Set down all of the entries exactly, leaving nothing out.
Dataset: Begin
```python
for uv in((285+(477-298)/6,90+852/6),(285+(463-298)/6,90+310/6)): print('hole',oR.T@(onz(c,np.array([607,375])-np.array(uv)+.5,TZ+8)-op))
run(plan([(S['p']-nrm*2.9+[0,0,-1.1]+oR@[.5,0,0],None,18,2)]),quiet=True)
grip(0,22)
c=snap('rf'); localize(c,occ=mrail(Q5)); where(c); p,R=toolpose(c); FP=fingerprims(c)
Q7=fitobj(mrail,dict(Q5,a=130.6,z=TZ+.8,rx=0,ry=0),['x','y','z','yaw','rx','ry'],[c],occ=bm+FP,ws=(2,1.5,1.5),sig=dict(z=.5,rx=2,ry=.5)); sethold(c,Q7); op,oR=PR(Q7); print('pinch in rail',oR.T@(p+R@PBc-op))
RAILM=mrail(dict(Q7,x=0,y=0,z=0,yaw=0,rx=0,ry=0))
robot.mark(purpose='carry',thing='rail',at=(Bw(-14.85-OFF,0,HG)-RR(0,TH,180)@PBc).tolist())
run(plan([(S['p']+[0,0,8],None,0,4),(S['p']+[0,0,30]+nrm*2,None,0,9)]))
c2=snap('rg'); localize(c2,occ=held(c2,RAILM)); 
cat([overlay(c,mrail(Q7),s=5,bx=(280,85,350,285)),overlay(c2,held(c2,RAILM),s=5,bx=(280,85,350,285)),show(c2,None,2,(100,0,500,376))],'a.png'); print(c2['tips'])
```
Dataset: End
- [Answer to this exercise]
```python
for uv in((285+(477-298)/6,90+852/6),(285+(463-298)/6,90+310/6)): print('hole',oR.T@(onz(c,np.array([607,375])-np.array(uv)+.5,TZ+8)-op))
run(plan([(S['p']-nrm*2.9+[0,0,-1.1]+oR@[.5,0,0],None,18,2)]),quiet=True)
grip(0,22)
c=snap('rf'); localize(c,occ=mrail(Q5)); where(c); p,R=toolpose(c); FP=fingerprims(c)
Q7=fitobj(mrail,dict(Q5,a=130.6,z=TZ+.8,rx=0,ry=0),['x','y','z','yaw','rx','ry'],[c],occ=bm+FP,ws=(2,1.5,1.5),sig=dict(z=.5,rx=2,ry=.5)); sethold(c,Q7); op,oR=PR(Q7); print('pinch in rail',oR.T@(p+R@PBc-op))
RAILM=mrail(dict(Q7,x=0,y=0,z=0,yaw=0,rx=0,ry=0))
robot.mark(purpose='carry',thing='rail',at=(Bw(-14.85-OFF,0,HG)-RR(0,TH,180)@PBc).tolist())
run(plan([(S['p']+[0,0,8],None,0,4),(S['p']+[0,0,30]+nrm*2,None,0,9)]))
c2=snap('rg'); localize(c2,occ=held(c2,RAILM)); 
cat([overlay(c,mrail(Q7),s=5,bx=(280,85,350,285)),overlay(c2,held(c2,RAILM),s=5,bx=(280,85,350,285)),show(c2,None,2,(100,0,500,376))],'a.png'); print(c2['tips'])
```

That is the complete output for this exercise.